Alex Zanardi, un italiano di cui andare fieri

di Franco Bomprezzi*
«L'unica cosa che Zanardi sa fare - scrive Franco Bomprezzi, commentando il trionfo di quest'ultimo in handbike, alla Maratona di New York - è cercare di vincere. In macchina o in handbyke, l'importante è fare il possibile per vincere. Ed è questo messaggio che lo rende popolare e amato anche da coloro che non possono neppure lontanamente immaginare di competere con lui, o con i campioni come lui». E aggiunge: «Non stiamo parlando di una "storia strappalacrime", del "riscatto di un campione di automobilismo sfortunato" dall'amputazione di entrambe le gambe. Siamo invece in presenza di un grande atleta, che a dieci anni dall'incidente che gli ha cambiato la vita e la prospettiva di carriera, ha saputo costruirsi nel tempo un nuovo vincente progetto di vita. In questi giorni così difficili, davvero un italiano del quale andare fieri, senza mai dimenticare, naturalmente, i tanti "campioni invisibili" che affrontano ogni giorno la sfida difficile e complessa di un "progetto di vita", esercito silenzioso e dignitoso di chi non si rassegna»

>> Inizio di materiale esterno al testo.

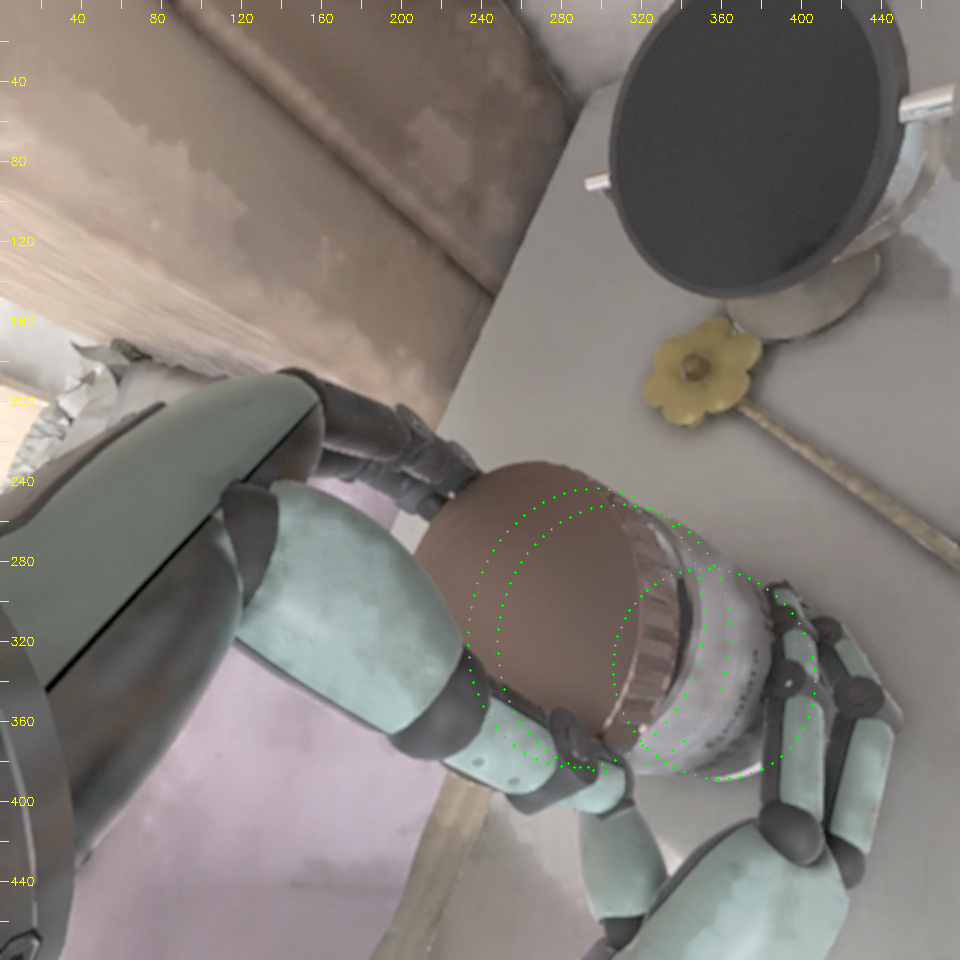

Alex Zanardi ha trionfato con il suo handbike alla recente maratona di New YorkIl 6 novembre scorso Alex Zanardi ha letteralmente stravinto, con il suo handbike, la Maratona di New York, stabilendo il record assoluto della manifestazione – per questa categoria – in 1 ora, 13 minuti e 58 secondi. In attesa ora di tentare il “colpo grosso” alle Paralimpiadi di Londra 2012, Zanardi si appresta anche a tornare in TV, il 12 novembre, con il suo programma di Raitre E se domani. Fin qui le notizie, di seguito il commento di Franco Bomprezzi.

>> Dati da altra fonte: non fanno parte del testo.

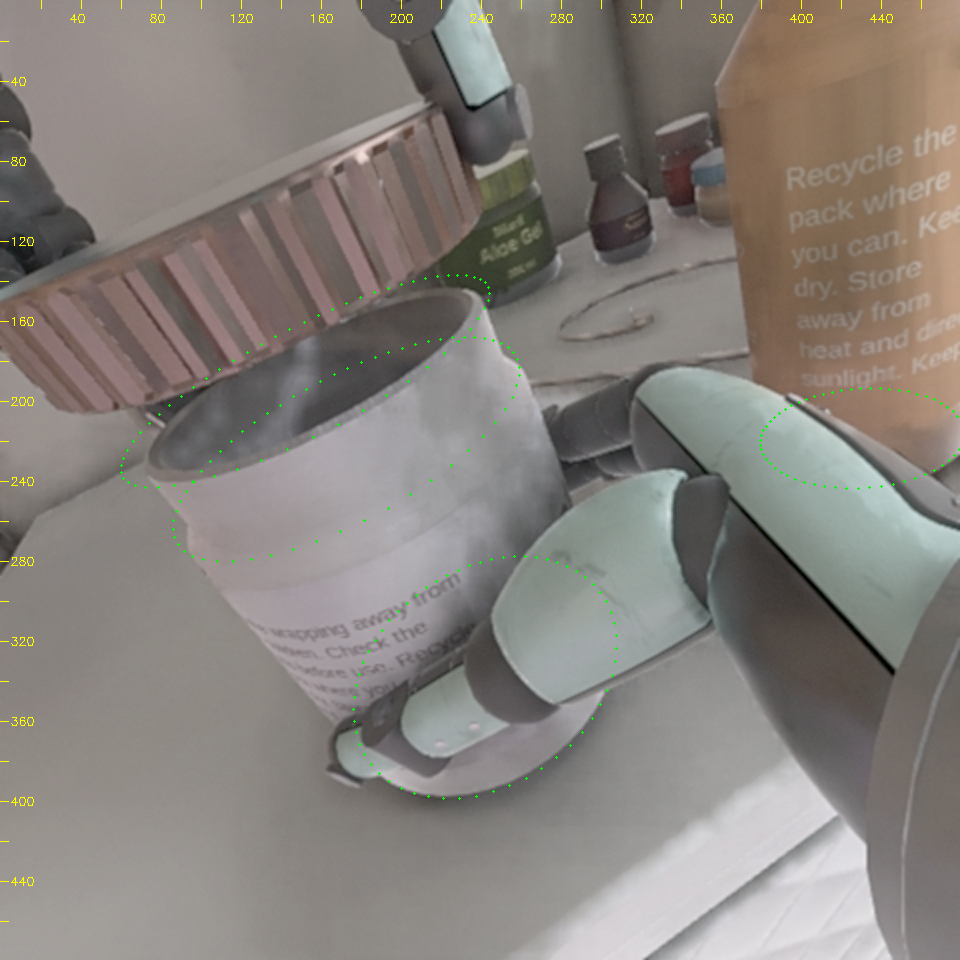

Alex la chiama “la bicicletta”. E ha ragione. Nel mondo che anni fa ho inventato, nel mio libro La contea dei ruotanti, tutti erano seduti in carrozzina (un mondo assurdo, ma con la fantasia tutto è lecito). E dunque quella che tecnicamente si chiama “handbike” (letteralmente “bicicletta a mano”) sarebbe solo e semplicemente una bicicletta da corsa. E infatti la sua impresa sportiva, a New York, va valutata, tecnicamente, proprio con il metro di paragone del campione di ciclismo. Basti pensare che con una handbike si raggiungono, in volata, i 50 chilometri all’ora.
I 42 chilometri percorsi a forza di braccia in poco più di un’ora danno la misura tecnica di questo sport, se si pensa che un maratoneta “camminante” ci mette quasi un’ora di più.
Ci sarebbe poi da aggiungere anche il dettaglio, non secondario, dell’età di Zanardi, classe 1962: a quasi cinquant’anni Alex, con la caparbietà dei suoi allenamenti, è davvero un fenomeno sportivo di rara potenza.
Sono piccole notazioni, ma necessarie per far capire a chi legge che in questo caso non stiamo parlando di una “storia strappalacrime”, del “riscatto di un campione di automobilismo sfortunato” dall’amputazione di entrambe le gambe. Siamo invece in presenza di un grande atleta, che a dieci anni dall’incidente che gli ha cambiato la vita e la prospettiva di carriera, ha saputo costruirsi nel tempo un nuovo vincente progetto di vita.
L’unica cosa che Zanardi sa fare è cercare di vincere. In macchina o in handbyke, l’importante è fare il possibile per vincere. Ed è questo messaggio che lo rende popolare e amato anche da coloro che non possono neppure lontanamente immaginare di competere con lui, o con i campioni come lui.
Alex Zanardi, in questi giorni così difficili, è davvero un italiano del quale andare fieri. Per la sua normalità, per il candore con il quale ammette di non volersi sentire una bandiera o un esempio. Non concede nulla alla retorica, al melenso buonismo dei cronisti sportivi che quando affrontano le imprese paralimpiche dimostrano – quasi tutti – una drammatica inadeguatezza professionale e persino lessicale.
Le punte di eccellenza della disabilità non ci devono mai far dimenticare quanti – e sono tanti – affrontano ogni giorno la sfida difficile e complessa di un “progetto di vita”. Sono i campioni invisibili, l’esercito silenzioso e dignitoso di chi non si rassegna. Mai.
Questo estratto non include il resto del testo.